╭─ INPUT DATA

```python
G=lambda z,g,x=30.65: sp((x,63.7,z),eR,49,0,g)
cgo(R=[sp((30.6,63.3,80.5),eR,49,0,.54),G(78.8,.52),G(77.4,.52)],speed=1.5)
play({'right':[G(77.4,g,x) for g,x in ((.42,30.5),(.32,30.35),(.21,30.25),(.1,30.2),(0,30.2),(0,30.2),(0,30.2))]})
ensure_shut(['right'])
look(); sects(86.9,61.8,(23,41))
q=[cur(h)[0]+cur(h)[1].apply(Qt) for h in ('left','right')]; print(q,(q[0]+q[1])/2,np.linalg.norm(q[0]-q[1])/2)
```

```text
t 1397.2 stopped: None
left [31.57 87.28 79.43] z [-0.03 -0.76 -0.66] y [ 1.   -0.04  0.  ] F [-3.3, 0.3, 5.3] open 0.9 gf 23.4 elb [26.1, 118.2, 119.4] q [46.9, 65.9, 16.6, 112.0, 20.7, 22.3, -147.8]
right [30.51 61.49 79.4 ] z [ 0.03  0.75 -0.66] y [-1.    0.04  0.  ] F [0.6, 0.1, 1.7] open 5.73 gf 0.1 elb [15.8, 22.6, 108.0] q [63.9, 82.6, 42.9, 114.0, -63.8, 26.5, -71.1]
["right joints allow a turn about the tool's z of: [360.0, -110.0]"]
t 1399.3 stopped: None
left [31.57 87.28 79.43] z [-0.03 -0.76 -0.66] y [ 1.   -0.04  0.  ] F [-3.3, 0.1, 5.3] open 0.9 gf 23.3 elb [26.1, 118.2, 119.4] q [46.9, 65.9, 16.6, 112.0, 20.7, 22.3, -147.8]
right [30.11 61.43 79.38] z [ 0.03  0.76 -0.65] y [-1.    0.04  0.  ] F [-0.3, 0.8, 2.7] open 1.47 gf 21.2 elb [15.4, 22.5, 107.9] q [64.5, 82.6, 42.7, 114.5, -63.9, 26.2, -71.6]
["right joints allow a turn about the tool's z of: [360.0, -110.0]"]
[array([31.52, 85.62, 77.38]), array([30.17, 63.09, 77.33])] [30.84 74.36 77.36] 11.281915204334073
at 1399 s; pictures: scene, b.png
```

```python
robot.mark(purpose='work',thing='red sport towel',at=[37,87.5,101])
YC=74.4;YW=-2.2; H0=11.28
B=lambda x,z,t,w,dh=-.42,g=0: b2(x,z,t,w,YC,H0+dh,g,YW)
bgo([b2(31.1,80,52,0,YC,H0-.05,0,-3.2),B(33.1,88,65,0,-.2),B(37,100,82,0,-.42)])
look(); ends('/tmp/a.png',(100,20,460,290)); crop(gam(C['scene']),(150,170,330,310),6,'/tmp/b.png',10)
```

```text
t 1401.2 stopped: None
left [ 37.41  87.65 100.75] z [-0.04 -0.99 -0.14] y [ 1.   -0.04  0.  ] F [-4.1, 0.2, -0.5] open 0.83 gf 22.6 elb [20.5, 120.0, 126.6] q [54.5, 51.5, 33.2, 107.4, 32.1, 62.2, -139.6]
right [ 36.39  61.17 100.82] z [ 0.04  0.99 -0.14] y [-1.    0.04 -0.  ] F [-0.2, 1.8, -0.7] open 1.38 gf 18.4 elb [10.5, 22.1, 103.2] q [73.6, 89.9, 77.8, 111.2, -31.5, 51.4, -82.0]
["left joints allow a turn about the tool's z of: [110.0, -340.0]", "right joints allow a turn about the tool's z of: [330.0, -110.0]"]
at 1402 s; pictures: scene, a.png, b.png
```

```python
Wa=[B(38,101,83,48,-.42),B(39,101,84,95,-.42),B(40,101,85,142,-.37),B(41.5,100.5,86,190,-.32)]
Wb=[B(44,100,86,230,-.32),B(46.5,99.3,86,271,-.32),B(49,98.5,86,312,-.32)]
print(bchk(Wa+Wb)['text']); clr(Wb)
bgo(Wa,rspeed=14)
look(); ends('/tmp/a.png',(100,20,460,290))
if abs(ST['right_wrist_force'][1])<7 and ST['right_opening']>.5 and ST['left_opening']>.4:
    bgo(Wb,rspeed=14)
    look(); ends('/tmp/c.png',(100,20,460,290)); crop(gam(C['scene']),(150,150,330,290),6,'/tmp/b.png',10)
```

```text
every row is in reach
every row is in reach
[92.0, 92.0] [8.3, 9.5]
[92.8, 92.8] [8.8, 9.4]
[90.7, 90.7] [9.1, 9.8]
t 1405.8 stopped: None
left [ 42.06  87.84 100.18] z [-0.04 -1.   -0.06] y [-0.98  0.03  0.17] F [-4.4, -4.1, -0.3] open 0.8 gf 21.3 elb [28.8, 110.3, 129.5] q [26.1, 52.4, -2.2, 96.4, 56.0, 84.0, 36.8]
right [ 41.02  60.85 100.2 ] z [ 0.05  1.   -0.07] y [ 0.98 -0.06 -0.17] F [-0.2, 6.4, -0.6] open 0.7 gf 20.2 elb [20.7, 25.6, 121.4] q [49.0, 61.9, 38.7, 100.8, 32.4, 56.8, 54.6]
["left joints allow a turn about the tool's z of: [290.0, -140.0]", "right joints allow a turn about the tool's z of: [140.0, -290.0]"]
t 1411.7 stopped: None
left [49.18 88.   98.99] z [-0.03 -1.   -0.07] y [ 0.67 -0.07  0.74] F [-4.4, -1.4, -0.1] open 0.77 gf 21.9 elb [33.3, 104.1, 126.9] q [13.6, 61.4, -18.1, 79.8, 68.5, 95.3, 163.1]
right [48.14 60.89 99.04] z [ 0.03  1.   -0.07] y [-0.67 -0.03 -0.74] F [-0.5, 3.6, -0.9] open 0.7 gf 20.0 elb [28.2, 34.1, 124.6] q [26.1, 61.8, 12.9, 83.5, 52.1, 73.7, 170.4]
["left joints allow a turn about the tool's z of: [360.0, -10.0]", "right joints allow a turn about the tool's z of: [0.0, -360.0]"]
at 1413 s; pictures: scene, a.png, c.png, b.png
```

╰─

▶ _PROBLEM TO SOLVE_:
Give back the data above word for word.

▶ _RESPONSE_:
```python
G=lambda z,g,x=30.65: sp((x,63.7,z),eR,49,0,g)
cgo(R=[sp((30.6,63.3,80.5),eR,49,0,.54),G(78.8,.52),G(77.4,.52)],speed=1.5)
play({'right':[G(77.4,g,x) for g,x in ((.42,30.5),(.32,30.35),(.21,30.25),(.1,30.2),(0,30.2),(0,30.2),(0,30.2))]})
ensure_shut(['right'])
look(); sects(86.9,61.8,(23,41))
q=[cur(h)[0]+cur(h)[1].apply(Qt) for h in ('left','right')]; print(q,(q[0]+q[1])/2,np.linalg.norm(q[0]-q[1])/2)
```

```text
t 1397.2 stopped: None
left [31.57 87.28 79.43] z [-0.03 -0.76 -0.66] y [ 1.   -0.04  0.  ] F [-3.3, 0.3, 5.3] open 0.9 gf 23.4 elb [26.1, 118.2, 119.4] q [46.9, 65.9, 16.6, 112.0, 20.7, 22.3, -147.8]
right [30.51 61.49 79.4 ] z [ 0.03  0.75 -0.66] y [-1.    0.04  0.  ] F [0.6, 0.1, 1.7] open 5.73 gf 0.1 elb [15.8, 22.6, 108.0] q [63.9, 82.6, 42.9, 114.0, -63.8, 26.5, -71.1]
["right joints allow a turn about the tool's z of: [360.0, -110.0]"]
t 1399.3 stopped: None
left [31.57 87.28 79.43] z [-0.03 -0.76 -0.66] y [ 1.   -0.04  0.  ] F [-3.3, 0.1, 5.3] open 0.9 gf 23.3 elb [26.1, 118.2, 119.4] q [46.9, 65.9, 16.6, 112.0, 20.7, 22.3, -147.8]
right [30.11 61.43 79.38] z [ 0.03  0.76 -0.65] y [-1.    0.04  0.  ] F [-0.3, 0.8, 2.7] open 1.47 gf 21.2 elb [15.4, 22.5, 107.9] q [64.5, 82.6, 42.7, 114.5, -63.9, 26.2, -71.6]
["right joints allow a turn about the tool's z of: [360.0, -110.0]"]
[array([31.52, 85.62, 77.38]), array([30.17, 63.09, 77.33])] [30.84 74.36 77.36] 11.281915204334073
at 1399 s; pictures: scene, b.png
```

```python
robot.mark(purpose='work',thing='red sport towel',at=[37,87.5,101])
YC=74.4;YW=-2.2; H0=11.28
B=lambda x,z,t,w,dh=-.42,g=0: b2(x,z,t,w,YC,H0+dh,g,YW)
bgo([b2(31.1,80,52,0,YC,H0-.05,0,-3.2),B(33.1,88,65,0,-.2),B(37,100,82,0,-.42)])
look(); ends('/tmp/a.png',(100,20,460,290)); crop(gam(C['scene']),(150,170,330,310),6,'/tmp/b.png',10)
```

```text
t 1401.2 stopped: None
left [ 37.41  87.65 100.75] z [-0.04 -0.99 -0.14] y [ 1.   -0.04  0.  ] F [-4.1, 0.2, -0.5] open 0.83 gf 22.6 elb [20.5, 120.0, 126.6] q [54.5, 51.5, 33.2, 107.4, 32.1, 62.2, -139.6]
right [ 36.39  61.17 100.82] z [ 0.04  0.99 -0.14] y [-1.    0.04 -0.  ] F [-0.2, 1.8, -0.7] open 1.38 gf 18.4 elb [10.5, 22.1, 103.2] q [73.6, 89.9, 77.8, 111.2, -31.5, 51.4, -82.0]
["left joints allow a turn about the tool's z of: [110.0, -340.0]", "right joints allow a turn about the tool's z of: [330.0, -110.0]"]
at 1402 s; pictures: scene, a.png, b.png
```

```python
Wa=[B(38,101,83,48,-.42),B(39,101,84,95,-.42),B(40,101,85,142,-.37),B(41.5,100.5,86,190,-.32)]
Wb=[B(44,100,86,230,-.32),B(46.5,99.3,86,271,-.32),B(49,98.5,86,312,-.32)]
print(bchk(Wa+Wb)['text']); clr(Wb)
bgo(Wa,rspeed=14)
look(); ends('/tmp/a.png',(100,20,460,290))
if abs(ST['right_wrist_force'][1])<7 and ST['right_opening']>.5 and ST['left_opening']>.4:
    bgo(Wb,rspeed=14)
    look(); ends('/tmp/c.png',(100,20,460,290)); crop(gam(C['scene']),(150,150,330,290),6,'/tmp/b.png',10)
```

```text
every row is in reach
every row is in reach
[92.0, 92.0] [8.3, 9.5]
[92.8, 92.8] [8.8, 9.4]
[90.7, 90.7] [9.1, 9.8]
t 1405.8 stopped: None
left [ 42.06  87.84 100.18] z [-0.04 -1.   -0.06] y [-0.98  0.03  0.17] F [-4.4, -4.1, -0.3] open 0.8 gf 21.3 elb [28.8, 110.3, 129.5] q [26.1, 52.4, -2.2, 96.4, 56.0, 84.0, 36.8]
right [ 41.02  60.85 100.2 ] z [ 0.05  1.   -0.07] y [ 0.98 -0.06 -0.17] F [-0.2, 6.4, -0.6] open 0.7 gf 20.2 elb [20.7, 25.6, 121.4] q [49.0, 61.9, 38.7, 100.8, 32.4, 56.8, 54.6]
["left joints allow a turn about the tool's z of: [290.0, -140.0]", "right joints allow a turn about the tool's z of: [140.0, -290.0]"]
t 1411.7 stopped: None
left [49.18 88.   98.99] z [-0.03 -1.   -0.07] y [ 0.67 -0.07  0.74] F [-4.4, -1.4, -0.1] open 0.77 gf 21.9 elb [33.3, 104.1, 126.9] q [13.6, 61.4, -18.1, 79.8, 68.5, 95.3, 163.1]
right [48.14 60.89 99.04] z [ 0.03  1.   -0.07] y [-0.67 -0.03 -0.74] F [-0.5, 3.6, -0.9] open 0.7 gf 20.0 elb [28.2, 34.1, 124.6] q [26.1, 61.8, 12.9, 83.5, 52.1, 73.7, 170.4]
["left joints allow a turn about the tool's z of: [360.0, -10.0]", "right joints allow a turn about the tool's z of: [0.0, -360.0]"]
at 1413 s; pictures: scene, a.png, c.png, b.png
```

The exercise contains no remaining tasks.